Before a race at Tramore, Davy Russell’s mount Kings Dolly approached the ‘show’ hurdle at speed and halted abruptly, lifting him out of the saddle. The jockey, who insisted he did so without malice, and only to get the horse back under control, then punched Kings Dolly on the neck. Soon a video clip and comments began circulating on social media. Russell complained of media harassment, and with his defenders insisting that the blow wouldn’t have damaged Kings Dolly the jockey escaped initially with an official caution. In reaction to the media furore over such leniency, the Irish Turf authorities recalled the case to an appeals body under a former supreme court judge. He imposed a five-day riding ban on Russell for ‘conduct prejudicial to the integrity, proper conduct or good reputation of horseracing’, reduced by one day because of the ‘strain and pressure’ exerted on Davy by the media.


Like the rest of racing, Davy Russell, a genius at Cheltenham and a true horseman who achieves his results more often than not by notably sympathetic handling of his mounts rather than by whip-happy aggression, knew perfectly well that he had done wrong and harmed racing’s image. The official who initially let him off with a caution did not do him a kindness — he simply ensured that the wolves would circle closer. Every sport is now under the all-seeing eyes of snap-happy citizens and social-media bloggers.

A more unpleasant example of social media’s role came with the tragedy of Permian’s death at Arlington Park. The colt had won the Dante Stakes at York, a recognised Derby trial, and the King Edward Stakes at Royal Ascot. At the end of the American race on 12 August, Permian stumbled and unseated his jockey William Buick. Sadly, he had broken a foreleg. Assistant trainer Charlie Johnston, who had travelled with him to the US, ran to assess the extent of the horse’s injuries. Immediately, he phoned his father to tell him that Permian must be spared further suffering and asked the racecourse vets to euthanise their stable star as quickly as possible.

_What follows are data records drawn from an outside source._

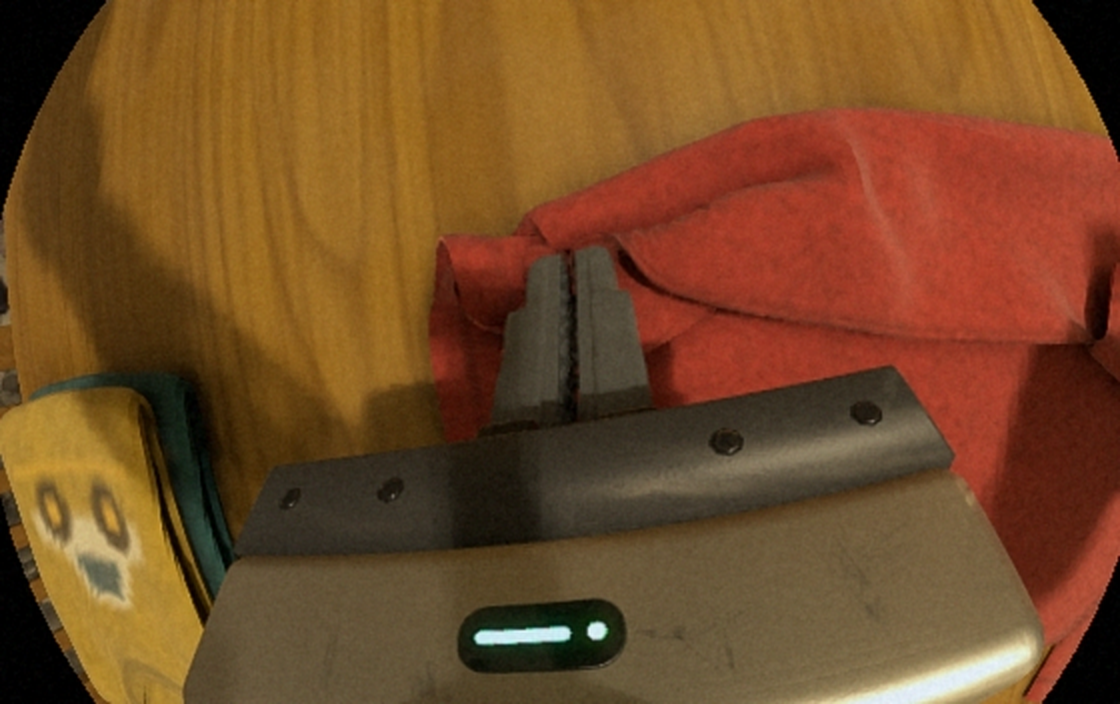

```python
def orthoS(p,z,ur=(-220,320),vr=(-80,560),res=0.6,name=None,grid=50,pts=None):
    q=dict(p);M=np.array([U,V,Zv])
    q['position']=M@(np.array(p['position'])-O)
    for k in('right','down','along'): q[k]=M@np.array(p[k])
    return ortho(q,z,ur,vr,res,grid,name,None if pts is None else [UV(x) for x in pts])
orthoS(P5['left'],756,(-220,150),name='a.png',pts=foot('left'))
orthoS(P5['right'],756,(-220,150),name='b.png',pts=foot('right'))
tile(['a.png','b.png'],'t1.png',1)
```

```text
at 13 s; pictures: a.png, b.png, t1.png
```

As Charlie confirms in the stable’s monthly journal, the Kingsley Klarion, he told a press agency at the time that he got to Permian within 30 seconds of the accident. Unfortunately, this was reported as ‘I was with him for 30 seconds’ and that was enough for the Twitter trolls. While good folk on social media sent messages of condolence to Mark, Charlie and all connected with a popular horse, the other sort posted hurtful ones suggesting that a noble beast’s life had been written off callously within half a minute, that Permian had been over-raced and that ‘inexperienced staff’ had been sent to the US with the horse.

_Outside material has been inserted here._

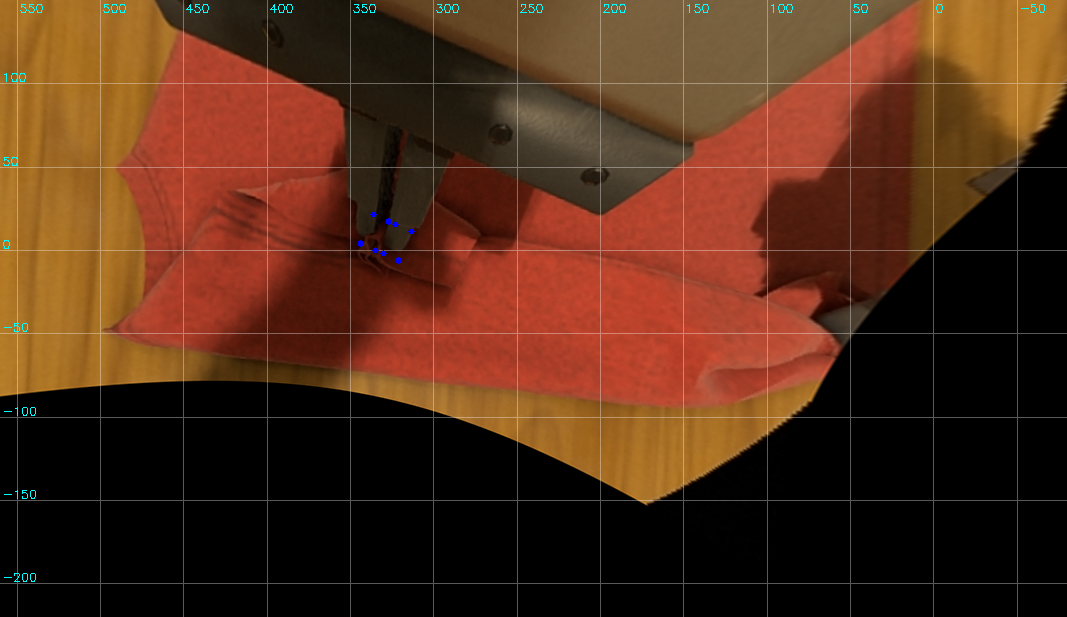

They could not have been more wrong. Mark Johnston, a trainer for 30 years, is famous for the fitness of his charges and Permian was a sound horse who never missed a day’s exercise. Both Mark and Charlie his son, who is 26, are qualified vets and every issue of the Klarion carries a feature by the stable vet illustrating the symptoms and treatment of regular horse ailments. In Illinois the horse came first to the extent that Charlie later apologised to the injured jockey William Buick (who had fractured his T12 vertebrae) for leaving him to the care of others as he dashed to reach his stricken horse.

Regrettably, when horses break their legs, in nine cases out of ten the only humane course is to have them put down and it is far better to do that while they are still cushioned against the full pain of the injury by the racing adrenaline still coursing through their system. Charlie Johnston was in fact doing the kindest thing he could do for poor Permian. The sad thing about social media is that it gives equal exposure to the opinions of those genuinely in the know and to the pig-ignorant.